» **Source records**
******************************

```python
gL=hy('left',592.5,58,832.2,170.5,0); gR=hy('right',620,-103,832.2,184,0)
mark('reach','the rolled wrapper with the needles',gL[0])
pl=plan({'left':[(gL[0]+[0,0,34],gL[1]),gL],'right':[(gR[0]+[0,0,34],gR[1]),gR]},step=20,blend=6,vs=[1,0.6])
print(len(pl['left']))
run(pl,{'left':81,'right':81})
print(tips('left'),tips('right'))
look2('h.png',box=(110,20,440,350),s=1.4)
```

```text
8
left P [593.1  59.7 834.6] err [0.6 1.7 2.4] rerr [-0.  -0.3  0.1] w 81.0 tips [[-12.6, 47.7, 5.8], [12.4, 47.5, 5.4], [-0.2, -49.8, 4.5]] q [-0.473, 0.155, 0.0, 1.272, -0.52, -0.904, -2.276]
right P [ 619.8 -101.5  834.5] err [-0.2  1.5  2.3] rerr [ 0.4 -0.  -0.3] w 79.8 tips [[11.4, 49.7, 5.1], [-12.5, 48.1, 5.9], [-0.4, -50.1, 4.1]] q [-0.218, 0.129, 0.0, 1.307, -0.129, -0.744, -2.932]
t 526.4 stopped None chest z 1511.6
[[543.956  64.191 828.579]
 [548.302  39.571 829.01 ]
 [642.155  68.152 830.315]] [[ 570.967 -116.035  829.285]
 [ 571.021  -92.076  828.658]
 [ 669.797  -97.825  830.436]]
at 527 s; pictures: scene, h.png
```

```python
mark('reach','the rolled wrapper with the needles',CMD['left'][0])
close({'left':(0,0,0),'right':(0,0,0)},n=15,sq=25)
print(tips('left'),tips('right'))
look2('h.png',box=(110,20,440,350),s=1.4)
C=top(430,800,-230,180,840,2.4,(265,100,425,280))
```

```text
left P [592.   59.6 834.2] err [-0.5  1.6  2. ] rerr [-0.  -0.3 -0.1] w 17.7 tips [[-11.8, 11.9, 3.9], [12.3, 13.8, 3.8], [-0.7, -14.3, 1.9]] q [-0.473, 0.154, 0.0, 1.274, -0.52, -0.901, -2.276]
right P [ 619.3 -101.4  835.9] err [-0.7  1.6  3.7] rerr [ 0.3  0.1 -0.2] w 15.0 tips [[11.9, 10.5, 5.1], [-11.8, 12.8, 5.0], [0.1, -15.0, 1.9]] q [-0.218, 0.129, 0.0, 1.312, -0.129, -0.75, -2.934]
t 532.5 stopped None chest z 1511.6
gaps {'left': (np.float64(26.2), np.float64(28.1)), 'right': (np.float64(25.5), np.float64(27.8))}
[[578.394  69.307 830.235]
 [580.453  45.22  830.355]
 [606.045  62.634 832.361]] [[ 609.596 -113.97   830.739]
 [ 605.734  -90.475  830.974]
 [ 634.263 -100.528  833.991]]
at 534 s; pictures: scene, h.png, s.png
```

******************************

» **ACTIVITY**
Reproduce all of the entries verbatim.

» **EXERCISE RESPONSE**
```python
gL=hy('left',592.5,58,832.2,170.5,0); gR=hy('right',620,-103,832.2,184,0)
mark('reach','the rolled wrapper with the needles',gL[0])
pl=plan({'left':[(gL[0]+[0,0,34],gL[1]),gL],'right':[(gR[0]+[0,0,34],gR[1]),gR]},step=20,blend=6,vs=[1,0.6])
print(len(pl['left']))
run(pl,{'left':81,'right':81})
print(tips('left'),tips('right'))
look2('h.png',box=(110,20,440,350),s=1.4)
```

```text
8
left P [593.1  59.7 834.6] err [0.6 1.7 2.4] rerr [-0.  -0.3  0.1] w 81.0 tips [[-12.6, 47.7, 5.8], [12.4, 47.5, 5.4], [-0.2, -49.8, 4.5]] q [-0.473, 0.155, 0.0, 1.272, -0.52, -0.904, -2.276]
right P [ 619.8 -101.5  834.5] err [-0.2  1.5  2.3] rerr [ 0.4 -0.  -0.3] w 79.8 tips [[11.4, 49.7, 5.1], [-12.5, 48.1, 5.9], [-0.4, -50.1, 4.1]] q [-0.218, 0.129, 0.0, 1.307, -0.129, -0.744, -2.932]
t 526.4 stopped None chest z 1511.6
[[543.956  64.191 828.579]
 [548.302  39.571 829.01 ]
 [642.155  68.152 830.315]] [[ 570.967 -116.035  829.285]
 [ 571.021  -92.076  828.658]
 [ 669.797  -97.825  830.436]]
at 527 s; pictures: scene, h.png
```

```python
mark('reach','the rolled wrapper with the needles',CMD['left'][0])
close({'left':(0,0,0),'right':(0,0,0)},n=15,sq=25)
print(tips('left'),tips('right'))
look2('h.png',box=(110,20,440,350),s=1.4)
C=top(430,800,-230,180,840,2.4,(265,100,425,280))
```

```text
left P [592.   59.6 834.2] err [-0.5  1.6  2. ] rerr [-0.  -0.3 -0.1] w 17.7 tips [[-11.8, 11.9, 3.9], [12.3, 13.8, 3.8], [-0.7, -14.3, 1.9]] q [-0.473, 0.154, 0.0, 1.274, -0.52, -0.901, -2.276]
right P [ 619.3 -101.4  835.9] err [-0.7  1.6  3.7] rerr [ 0.3  0.1 -0.2] w 15.0 tips [[11.9, 10.5, 5.1], [-11.8, 12.8, 5.0], [0.1, -15.0, 1.9]] q [-0.218, 0.129, 0.0, 1.312, -0.129, -0.75, -2.934]
t 532.5 stopped None chest z 1511.6
gaps {'left': (np.float64(26.2), np.float64(28.1)), 'right': (np.float64(25.5), np.float64(27.8))}
[[578.394  69.307 830.235]
 [580.453  45.22  830.355]
 [606.045  62.634 832.361]] [[ 609.596 -113.97   830.739]
 [ 605.734  -90.475  830.974]
 [ 634.263 -100.528  833.991]]
at 534 s; pictures: scene, h.png, s.png
```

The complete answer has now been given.